I'm convinced that no one is capable of seeing how weird they are on their own. And knowing you are like, unhealthy weird, is pretty important. When we were kids, for example, we may suspect that our families of origins are a bit odd, but it takes outsiders being let inside to confirm it. For example, my mom had a thing about us making our beds first thing in the morning. Okay. Normal. But then, we were not allowed to sit on our maid beds. Ever. We could get back under the covers at night. But study on them or sit with friends on them? Never. My mom said it would wear out and wear down the comforter too fast. (She probably got this from her mom.) I didn't like this rule, because, there was, you now, nowhere else to sit in my bedroom but the floor. But I didn't realize it was pretty specific to my household until I made an authentic friend -- Vicki, in the fourth grade. After we had built a real rapport in our friendship (it may have been years!), Vicki began to call out don't-sit-on-the-made bed rule. She called my comforter the "oh-so-fluffy blanket" and she might have even sassed my mom about it a bit. It gave me permission to challenge the rule, and I think I eventually got a bedspread on which I was allowed to lounge, study, and receive platonic friends for fellowship. This is why we have to risk real relationships. Because inside our own heads and houses, we are often creating or submitting to some silly (or even toxic) systems. Last week, I wrote that though, normal is just a setting on a dryer," it helps us feel less alone to know when our struggles and experiences are "common to man."

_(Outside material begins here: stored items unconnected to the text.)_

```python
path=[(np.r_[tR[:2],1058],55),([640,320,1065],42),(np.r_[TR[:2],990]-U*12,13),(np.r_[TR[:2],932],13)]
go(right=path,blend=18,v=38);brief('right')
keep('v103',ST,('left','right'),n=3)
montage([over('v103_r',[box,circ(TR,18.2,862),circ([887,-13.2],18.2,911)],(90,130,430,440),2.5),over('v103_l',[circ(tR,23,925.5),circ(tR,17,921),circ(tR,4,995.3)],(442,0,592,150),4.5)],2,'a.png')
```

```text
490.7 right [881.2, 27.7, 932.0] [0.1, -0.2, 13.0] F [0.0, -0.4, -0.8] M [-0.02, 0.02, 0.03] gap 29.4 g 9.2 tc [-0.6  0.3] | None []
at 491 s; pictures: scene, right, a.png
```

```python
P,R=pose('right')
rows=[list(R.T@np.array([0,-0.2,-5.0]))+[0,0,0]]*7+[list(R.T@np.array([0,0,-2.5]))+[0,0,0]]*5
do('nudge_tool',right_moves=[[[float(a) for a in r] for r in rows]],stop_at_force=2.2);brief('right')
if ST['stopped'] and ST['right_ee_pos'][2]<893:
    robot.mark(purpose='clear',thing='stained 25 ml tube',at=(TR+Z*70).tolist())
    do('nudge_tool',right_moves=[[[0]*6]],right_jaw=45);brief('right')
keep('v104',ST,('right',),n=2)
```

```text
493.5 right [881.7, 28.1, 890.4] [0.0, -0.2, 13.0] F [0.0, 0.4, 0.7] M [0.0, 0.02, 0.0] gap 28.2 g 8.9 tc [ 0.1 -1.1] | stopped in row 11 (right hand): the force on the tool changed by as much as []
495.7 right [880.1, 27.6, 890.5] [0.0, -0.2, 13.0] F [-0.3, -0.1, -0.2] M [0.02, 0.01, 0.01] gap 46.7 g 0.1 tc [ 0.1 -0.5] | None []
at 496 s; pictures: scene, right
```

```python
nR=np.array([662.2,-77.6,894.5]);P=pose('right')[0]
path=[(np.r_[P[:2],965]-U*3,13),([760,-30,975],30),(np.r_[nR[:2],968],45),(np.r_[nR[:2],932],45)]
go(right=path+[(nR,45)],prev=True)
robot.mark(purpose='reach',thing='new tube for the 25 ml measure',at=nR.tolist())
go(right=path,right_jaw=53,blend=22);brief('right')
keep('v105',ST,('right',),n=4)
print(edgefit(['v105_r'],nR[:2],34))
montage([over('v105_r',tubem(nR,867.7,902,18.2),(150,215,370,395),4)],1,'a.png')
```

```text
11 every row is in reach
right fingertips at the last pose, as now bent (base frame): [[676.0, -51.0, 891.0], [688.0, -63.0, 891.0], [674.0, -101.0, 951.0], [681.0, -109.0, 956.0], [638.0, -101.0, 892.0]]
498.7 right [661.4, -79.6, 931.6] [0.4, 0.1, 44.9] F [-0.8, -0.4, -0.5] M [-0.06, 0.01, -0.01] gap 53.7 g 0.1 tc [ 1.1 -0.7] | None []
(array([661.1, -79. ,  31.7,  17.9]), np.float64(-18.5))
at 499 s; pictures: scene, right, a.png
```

Potentially even more critical, however, is when we share our thoughts and we can be set free by the friend that looks at us, cocks their head to the side, and says, "Dude. Where did you come up with that idea? That is not normal." My girlfriends have said this to me at numerous times throughout my life. One such incident was when I shared with my moms group that I thought my four-year-old daughter was a sociopath, because she wasn't motivated to put her shoes on by me crying. (You see how weird this is, right? You can laugh.) I somehow learned that love and guilt would motivate a child's behavior, and when my four year old wasn't moved by compassion into obedience, I was worried about her. Sharing this helped me uncover a really unhealthy belief I had about how to disciple my child into obedience, and led me into some insight about my own childhood. (By the way, my fellow moms said, "She's not a sociopath. She's a four year old." In this case, child was normal. Mom was weird.) In other examples: I finally got a diagnosis of clinical depression and anxiety by sharing some of my thoughts out loud, and having loved ones reflect back to me that these were extreme worries, off the spectrum of their "typical" daily thought patterns.
By telling a trusted mentor about how angry I was with my husband, I got the valuable feedback that my expectations were unreasonably high, not that his spousal skills were critically low.
I got out of a few unhealthy relationships by sharing with other safe, discreet friends the details of some troubling conversations I'd had in those spaces.
I want to highlight this last example. Ephesians 5:11 says, "Take no part in the unfruitful works of darkness, but instead expose them." This habit of sharing the critical details of our days, thoughts and relationships with a few safe people can actually save our lives and sanity. Sometimes the darkness that needs to exposed in our private worlds is not our own sin, but the sin of others in our lives. I have known countless women and men who, through the process of telling the truth about their lives, have been delivered from abusive marriages, family systems, workplaces, and even churches. Sometimes addictions or mental illness was present in these situations; sometimes not. But in every one, the brave ones who've shared were given the wise spiritual counsel to stop tolerating the intolerable, learn some skills, get some tools, and establish some boundaries. My friend Jen calls this the "WTF were they thinking? ministry." The F, obviously, stands for fudge and you can read more about it in the chapter of my book "Get Off the Treadmill and Eat a Cupcake Already." But essentially, many of us sometimes need someone to say, "Why in the world did your friend/spouse/teenager/boss/Bible study leader think they could treat you like that? Stand UP for yourself! Get OUT of there!" Though it's a frivolous example, the oh-so-fluffy blanket illustrates that we need to let people in to our homes, lives, inherited beliefs and thought processes in order to lead our freest, most joyful, healthiest lives. Tumbling around in our heads and alone in our living rooms, all the things we do and think seem normal to us! Many of the ways we were treated seem acceptable. If we are not "normal," it's a good thing to know. Our friends, let into the reality, help do the great work of Jesus, to lead us into a life where we have been made free for freedom's sake! So risk telling people the weird, honest truth.